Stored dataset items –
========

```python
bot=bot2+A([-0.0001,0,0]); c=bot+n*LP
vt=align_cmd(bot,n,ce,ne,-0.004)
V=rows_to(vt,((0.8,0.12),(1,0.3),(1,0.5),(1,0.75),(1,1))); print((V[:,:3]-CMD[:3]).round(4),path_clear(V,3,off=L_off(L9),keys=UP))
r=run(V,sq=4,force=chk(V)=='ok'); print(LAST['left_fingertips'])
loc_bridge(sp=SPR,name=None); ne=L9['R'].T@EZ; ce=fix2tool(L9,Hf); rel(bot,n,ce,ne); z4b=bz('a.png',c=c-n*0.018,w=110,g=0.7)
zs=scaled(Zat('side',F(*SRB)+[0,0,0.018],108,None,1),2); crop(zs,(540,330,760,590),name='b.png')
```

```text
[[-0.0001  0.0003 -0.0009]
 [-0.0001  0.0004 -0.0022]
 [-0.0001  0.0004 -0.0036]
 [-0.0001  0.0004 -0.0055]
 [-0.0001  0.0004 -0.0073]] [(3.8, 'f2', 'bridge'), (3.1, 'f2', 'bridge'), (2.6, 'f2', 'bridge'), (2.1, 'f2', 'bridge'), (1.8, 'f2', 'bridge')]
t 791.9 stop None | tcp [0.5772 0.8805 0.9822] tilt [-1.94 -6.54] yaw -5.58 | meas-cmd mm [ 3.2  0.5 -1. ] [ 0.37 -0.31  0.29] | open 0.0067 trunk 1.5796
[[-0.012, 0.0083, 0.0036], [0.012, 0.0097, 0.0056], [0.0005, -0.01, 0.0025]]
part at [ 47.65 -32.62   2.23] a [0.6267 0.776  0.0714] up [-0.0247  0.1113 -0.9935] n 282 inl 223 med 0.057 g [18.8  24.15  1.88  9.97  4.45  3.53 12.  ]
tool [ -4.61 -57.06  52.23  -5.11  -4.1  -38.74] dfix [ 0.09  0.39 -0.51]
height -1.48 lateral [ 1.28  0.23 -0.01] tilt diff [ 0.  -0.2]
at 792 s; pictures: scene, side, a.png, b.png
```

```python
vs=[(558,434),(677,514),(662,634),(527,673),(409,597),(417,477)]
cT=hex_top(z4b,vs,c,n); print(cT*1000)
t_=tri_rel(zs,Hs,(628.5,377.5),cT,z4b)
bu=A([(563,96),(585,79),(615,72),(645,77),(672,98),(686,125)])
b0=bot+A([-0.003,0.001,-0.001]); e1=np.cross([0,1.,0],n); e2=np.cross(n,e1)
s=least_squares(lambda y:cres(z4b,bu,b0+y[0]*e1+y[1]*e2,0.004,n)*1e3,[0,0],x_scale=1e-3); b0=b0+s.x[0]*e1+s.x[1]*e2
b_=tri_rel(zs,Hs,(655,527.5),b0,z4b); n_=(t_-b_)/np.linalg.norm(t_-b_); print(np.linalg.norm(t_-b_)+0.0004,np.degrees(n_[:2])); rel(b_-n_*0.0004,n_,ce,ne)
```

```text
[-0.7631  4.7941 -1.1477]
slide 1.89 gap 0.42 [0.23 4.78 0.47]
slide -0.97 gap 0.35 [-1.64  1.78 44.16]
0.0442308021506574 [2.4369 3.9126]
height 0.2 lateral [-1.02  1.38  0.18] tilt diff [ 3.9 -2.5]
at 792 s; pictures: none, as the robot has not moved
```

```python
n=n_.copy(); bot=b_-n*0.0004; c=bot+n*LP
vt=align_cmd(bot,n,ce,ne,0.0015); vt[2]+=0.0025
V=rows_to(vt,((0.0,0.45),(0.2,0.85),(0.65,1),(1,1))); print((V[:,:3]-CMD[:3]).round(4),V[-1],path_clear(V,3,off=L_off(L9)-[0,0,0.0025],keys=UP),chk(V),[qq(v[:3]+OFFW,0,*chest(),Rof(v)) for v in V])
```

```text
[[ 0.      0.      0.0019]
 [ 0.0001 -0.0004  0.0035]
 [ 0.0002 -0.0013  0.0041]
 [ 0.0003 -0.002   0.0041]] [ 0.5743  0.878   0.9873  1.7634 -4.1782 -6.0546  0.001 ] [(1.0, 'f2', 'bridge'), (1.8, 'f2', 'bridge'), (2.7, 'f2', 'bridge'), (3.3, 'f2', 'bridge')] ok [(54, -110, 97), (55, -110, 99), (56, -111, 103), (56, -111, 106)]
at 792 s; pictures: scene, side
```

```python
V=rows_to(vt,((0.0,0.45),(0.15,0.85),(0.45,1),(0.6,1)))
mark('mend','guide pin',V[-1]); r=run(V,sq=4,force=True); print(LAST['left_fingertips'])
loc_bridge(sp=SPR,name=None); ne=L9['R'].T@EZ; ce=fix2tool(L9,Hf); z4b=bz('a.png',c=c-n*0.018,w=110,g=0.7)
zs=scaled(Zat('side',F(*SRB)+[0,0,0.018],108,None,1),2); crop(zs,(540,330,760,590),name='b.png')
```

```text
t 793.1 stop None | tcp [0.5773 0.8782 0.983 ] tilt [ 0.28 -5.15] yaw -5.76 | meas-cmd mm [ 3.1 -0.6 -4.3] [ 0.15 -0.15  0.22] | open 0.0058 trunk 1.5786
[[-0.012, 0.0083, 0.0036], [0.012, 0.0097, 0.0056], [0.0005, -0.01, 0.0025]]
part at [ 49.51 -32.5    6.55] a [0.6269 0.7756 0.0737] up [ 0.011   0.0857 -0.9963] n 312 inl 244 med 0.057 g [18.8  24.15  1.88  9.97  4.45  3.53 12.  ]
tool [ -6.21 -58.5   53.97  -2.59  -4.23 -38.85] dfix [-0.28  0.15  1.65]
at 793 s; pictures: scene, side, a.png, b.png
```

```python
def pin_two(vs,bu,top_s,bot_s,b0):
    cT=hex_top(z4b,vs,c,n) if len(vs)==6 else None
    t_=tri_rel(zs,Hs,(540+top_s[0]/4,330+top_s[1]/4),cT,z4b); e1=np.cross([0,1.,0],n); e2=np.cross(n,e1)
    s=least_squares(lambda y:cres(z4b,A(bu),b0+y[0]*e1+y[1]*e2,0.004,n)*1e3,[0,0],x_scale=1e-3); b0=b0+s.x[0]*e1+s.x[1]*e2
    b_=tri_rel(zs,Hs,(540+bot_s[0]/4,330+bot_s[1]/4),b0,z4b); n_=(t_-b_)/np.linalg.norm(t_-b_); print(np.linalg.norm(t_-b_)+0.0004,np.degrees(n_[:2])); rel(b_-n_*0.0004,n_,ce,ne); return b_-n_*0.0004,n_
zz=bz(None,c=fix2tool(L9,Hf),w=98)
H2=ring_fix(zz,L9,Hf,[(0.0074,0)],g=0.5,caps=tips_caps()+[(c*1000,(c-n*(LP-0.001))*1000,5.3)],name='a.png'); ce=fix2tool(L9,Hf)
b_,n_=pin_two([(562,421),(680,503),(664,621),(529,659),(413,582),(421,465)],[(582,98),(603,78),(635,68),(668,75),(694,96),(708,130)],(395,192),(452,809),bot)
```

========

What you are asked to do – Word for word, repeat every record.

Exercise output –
```python
bot=bot2+A([-0.0001,0,0]); c=bot+n*LP
vt=align_cmd(bot,n,ce,ne,-0.004)
V=rows_to(vt,((0.8,0.12),(1,0.3),(1,0.5),(1,0.75),(1,1))); print((V[:,:3]-CMD[:3]).round(4),path_clear(V,3,off=L_off(L9),keys=UP))
r=run(V,sq=4,force=chk(V)=='ok'); print(LAST['left_fingertips'])
loc_bridge(sp=SPR,name=None); ne=L9['R'].T@EZ; ce=fix2tool(L9,Hf); rel(bot,n,ce,ne); z4b=bz('a.png',c=c-n*0.018,w=110,g=0.7)
zs=scaled(Zat('side',F(*SRB)+[0,0,0.018],108,None,1),2); crop(zs,(540,330,760,590),name='b.png')
```

```text
[[-0.0001  0.0003 -0.0009]
 [-0.0001  0.0004 -0.0022]
 [-0.0001  0.0004 -0.0036]
 [-0.0001  0.0004 -0.0055]
 [-0.0001  0.0004 -0.0073]] [(3.8, 'f2', 'bridge'), (3.1, 'f2', 'bridge'), (2.6, 'f2', 'bridge'), (2.1, 'f2', 'bridge'), (1.8, 'f2', 'bridge')]
t 791.9 stop None | tcp [0.5772 0.8805 0.9822] tilt [-1.94 -6.54] yaw -5.58 | meas-cmd mm [ 3.2  0.5 -1. ] [ 0.37 -0.31  0.29] | open 0.0067 trunk 1.5796
[[-0.012, 0.0083, 0.0036], [0.012, 0.0097, 0.0056], [0.0005, -0.01, 0.0025]]
part at [ 47.65 -32.62   2.23] a [0.6267 0.776  0.0714] up [-0.0247  0.1113 -0.9935] n 282 inl 223 med 0.057 g [18.8  24.15  1.88  9.97  4.45  3.53 12.  ]
tool [ -4.61 -57.06  52.23  -5.11  -4.1  -38.74] dfix [ 0.09  0.39 -0.51]
height -1.48 lateral [ 1.28  0.23 -0.01] tilt diff [ 0.  -0.2]
at 792 s; pictures: scene, side, a.png, b.png
```

```python
vs=[(558,434),(677,514),(662,634),(527,673),(409,597),(417,477)]
cT=hex_top(z4b,vs,c,n); print(cT*1000)
t_=tri_rel(zs,Hs,(628.5,377.5),cT,z4b)
bu=A([(563,96),(585,79),(615,72),(645,77),(672,98),(686,125)])
b0=bot+A([-0.003,0.001,-0.001]); e1=np.cross([0,1.,0],n); e2=np.cross(n,e1)
s=least_squares(lambda y:cres(z4b,bu,b0+y[0]*e1+y[1]*e2,0.004,n)*1e3,[0,0],x_scale=1e-3); b0=b0+s.x[0]*e1+s.x[1]*e2
b_=tri_rel(zs,Hs,(655,527.5),b0,z4b); n_=(t_-b_)/np.linalg.norm(t_-b_); print(np.linalg.norm(t_-b_)+0.0004,np.degrees(n_[:2])); rel(b_-n_*0.0004,n_,ce,ne)
```

```text
[-0.7631  4.7941 -1.1477]
slide 1.89 gap 0.42 [0.23 4.78 0.47]
slide -0.97 gap 0.35 [-1.64  1.78 44.16]
0.0442308021506574 [2.4369 3.9126]
height 0.2 lateral [-1.02  1.38  0.18] tilt diff [ 3.9 -2.5]
at 792 s; pictures: none, as the robot has not moved
```

```python
n=n_.copy(); bot=b_-n*0.0004; c=bot+n*LP
vt=align_cmd(bot,n,ce,ne,0.0015); vt[2]+=0.0025
V=rows_to(vt,((0.0,0.45),(0.2,0.85),(0.65,1),(1,1))); print((V[:,:3]-CMD[:3]).round(4),V[-1],path_clear(V,3,off=L_off(L9)-[0,0,0.0025],keys=UP),chk(V),[qq(v[:3]+OFFW,0,*chest(),Rof(v)) for v in V])
```

```text
[[ 0.      0.      0.0019]
 [ 0.0001 -0.0004  0.0035]
 [ 0.0002 -0.0013  0.0041]
 [ 0.0003 -0.002   0.0041]] [ 0.5743  0.878   0.9873  1.7634 -4.1782 -6.0546  0.001 ] [(1.0, 'f2', 'bridge'), (1.8, 'f2', 'bridge'), (2.7, 'f2', 'bridge'), (3.3, 'f2', 'bridge')] ok [(54, -110, 97), (55, -110, 99), (56, -111, 103), (56, -111, 106)]
at 792 s; pictures: scene, side
```

```python
V=rows_to(vt,((0.0,0.45),(0.15,0.85),(0.45,1),(0.6,1)))
mark('mend','guide pin',V[-1]); r=run(V,sq=4,force=True); print(LAST['left_fingertips'])
loc_bridge(sp=SPR,name=None); ne=L9['R'].T@EZ; ce=fix2tool(L9,Hf); z4b=bz('a.png',c=c-n*0.018,w=110,g=0.7)
zs=scaled(Zat('side',F(*SRB)+[0,0,0.018],108,None,1),2); crop(zs,(540,330,760,590),name='b.png')
```

```text
t 793.1 stop None | tcp [0.5773 0.8782 0.983 ] tilt [ 0.28 -5.15] yaw -5.76 | meas-cmd mm [ 3.1 -0.6 -4.3] [ 0.15 -0.15  0.22] | open 0.0058 trunk 1.5786
[[-0.012, 0.0083, 0.0036], [0.012, 0.0097, 0.0056], [0.0005, -0.01, 0.0025]]
part at [ 49.51 -32.5    6.55] a [0.6269 0.7756 0.0737] up [ 0.011   0.0857 -0.9963] n 312 inl 244 med 0.057 g [18.8  24.15  1.88  9.97  4.45  3.53 12.  ]
tool [ -6.21 -58.5   53.97  -2.59  -4.23 -38.85] dfix [-0.28  0.15  1.65]
at 793 s; pictures: scene, side, a.png, b.png
```

```python
def pin_two(vs,bu,top_s,bot_s,b0):
    cT=hex_top(z4b,vs,c,n) if len(vs)==6 else None
    t_=tri_rel(zs,Hs,(540+top_s[0]/4,330+top_s[1]/4),cT,z4b); e1=np.cross([0,1.,0],n); e2=np.cross(n,e1)
    s=least_squares(lambda y:cres(z4b,A(bu),b0+y[0]*e1+y[1]*e2,0.004,n)*1e3,[0,0],x_scale=1e-3); b0=b0+s.x[0]*e1+s.x[1]*e2
    b_=tri_rel(zs,Hs,(540+bot_s[0]/4,330+bot_s[1]/4),b0,z4b); n_=(t_-b_)/np.linalg.norm(t_-b_); print(np.linalg.norm(t_-b_)+0.0004,np.degrees(n_[:2])); rel(b_-n_*0.0004,n_,ce,ne); return b_-n_*0.0004,n_
zz=bz(None,c=fix2tool(L9,Hf),w=98)
H2=ring_fix(zz,L9,Hf,[(0.0074,0)],g=0.5,caps=tips_caps()+[(c*1000,(c-n*(LP-0.001))*1000,5.3)],name='a.png'); ce=fix2tool(L9,Hf)
b_,n_=pin_two([(562,421),(680,503),(664,621),(529,659),(413,582),(421,465)],[(582,98),(603,78),(635,68),(668,75),(694,96),(708,130)],(395,192),(452,809),bot)
```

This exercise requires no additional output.